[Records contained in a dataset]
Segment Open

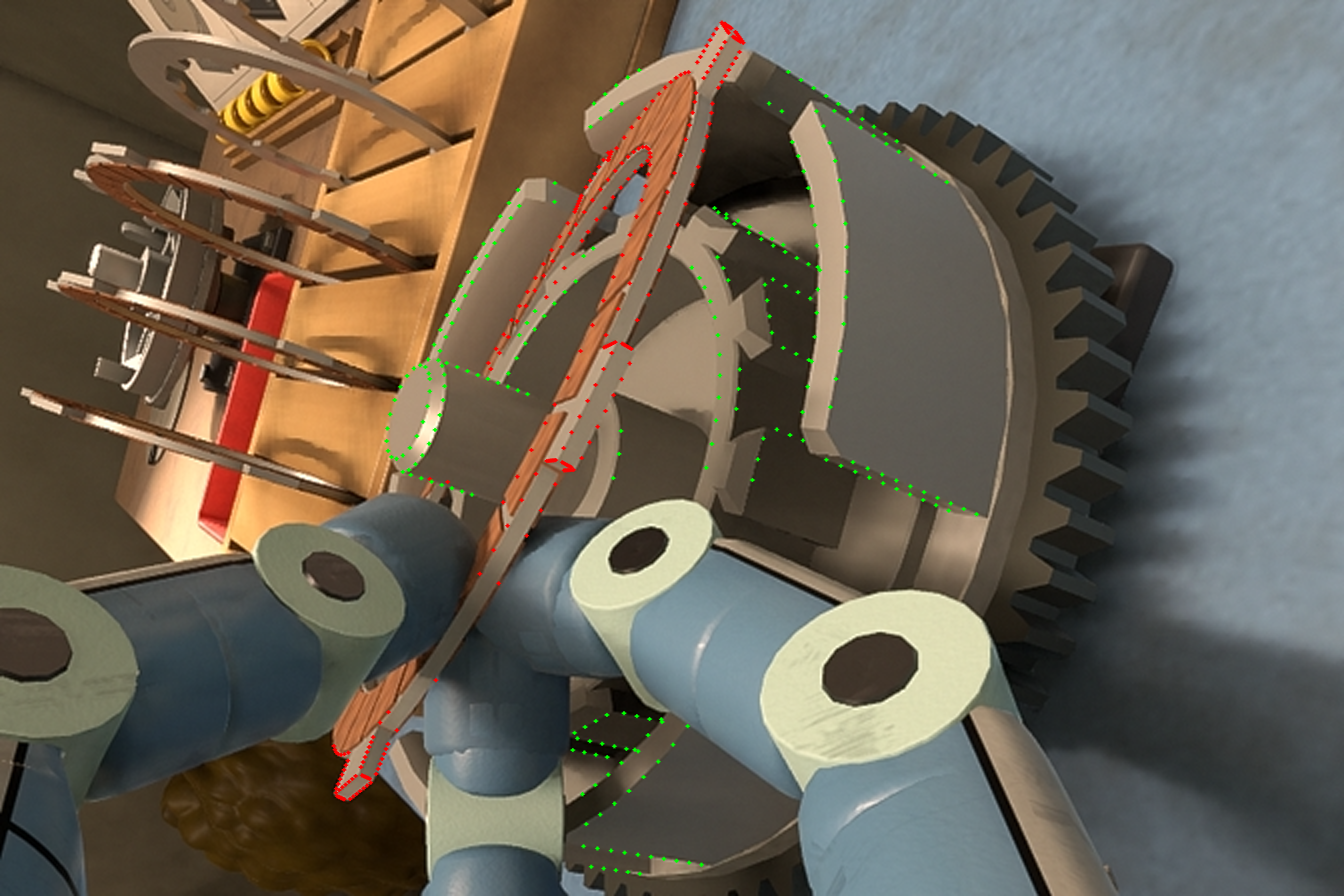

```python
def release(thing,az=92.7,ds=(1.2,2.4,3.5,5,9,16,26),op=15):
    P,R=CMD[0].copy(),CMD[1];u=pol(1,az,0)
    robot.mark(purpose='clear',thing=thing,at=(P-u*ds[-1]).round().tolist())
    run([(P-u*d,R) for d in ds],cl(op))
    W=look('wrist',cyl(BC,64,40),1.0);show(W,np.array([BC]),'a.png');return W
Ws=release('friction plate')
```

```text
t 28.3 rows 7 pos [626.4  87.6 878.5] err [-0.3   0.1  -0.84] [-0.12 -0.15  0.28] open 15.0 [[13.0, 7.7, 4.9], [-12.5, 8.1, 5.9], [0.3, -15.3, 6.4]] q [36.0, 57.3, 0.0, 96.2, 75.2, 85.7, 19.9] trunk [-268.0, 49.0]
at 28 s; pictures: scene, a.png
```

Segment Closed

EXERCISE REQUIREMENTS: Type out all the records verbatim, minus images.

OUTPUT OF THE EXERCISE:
```python
def release(thing,az=92.7,ds=(1.2,2.4,3.5,5,9,16,26),op=15):
    P,R=CMD[0].copy(),CMD[1];u=pol(1,az,0)
    robot.mark(purpose='clear',thing=thing,at=(P-u*ds[-1]).round().tolist())
    run([(P-u*d,R) for d in ds],cl(op))
    W=look('wrist',cyl(BC,64,40),1.0);show(W,np.array([BC]),'a.png');return W
Ws=release('friction plate')
```

```text
t 28.3 rows 7 pos [626.4  87.6 878.5] err [-0.3   0.1  -0.84] [-0.12 -0.15  0.28] open 15.0 [[13.0, 7.7, 4.9], [-12.5, 8.1, 5.9], [0.3, -15.3, 6.4]] q [36.0, 57.3, 0.0, 96.2, 75.2, 85.7, 19.9] trunk [-268.0, 49.0]
at 28 s; pictures: scene, a.png
```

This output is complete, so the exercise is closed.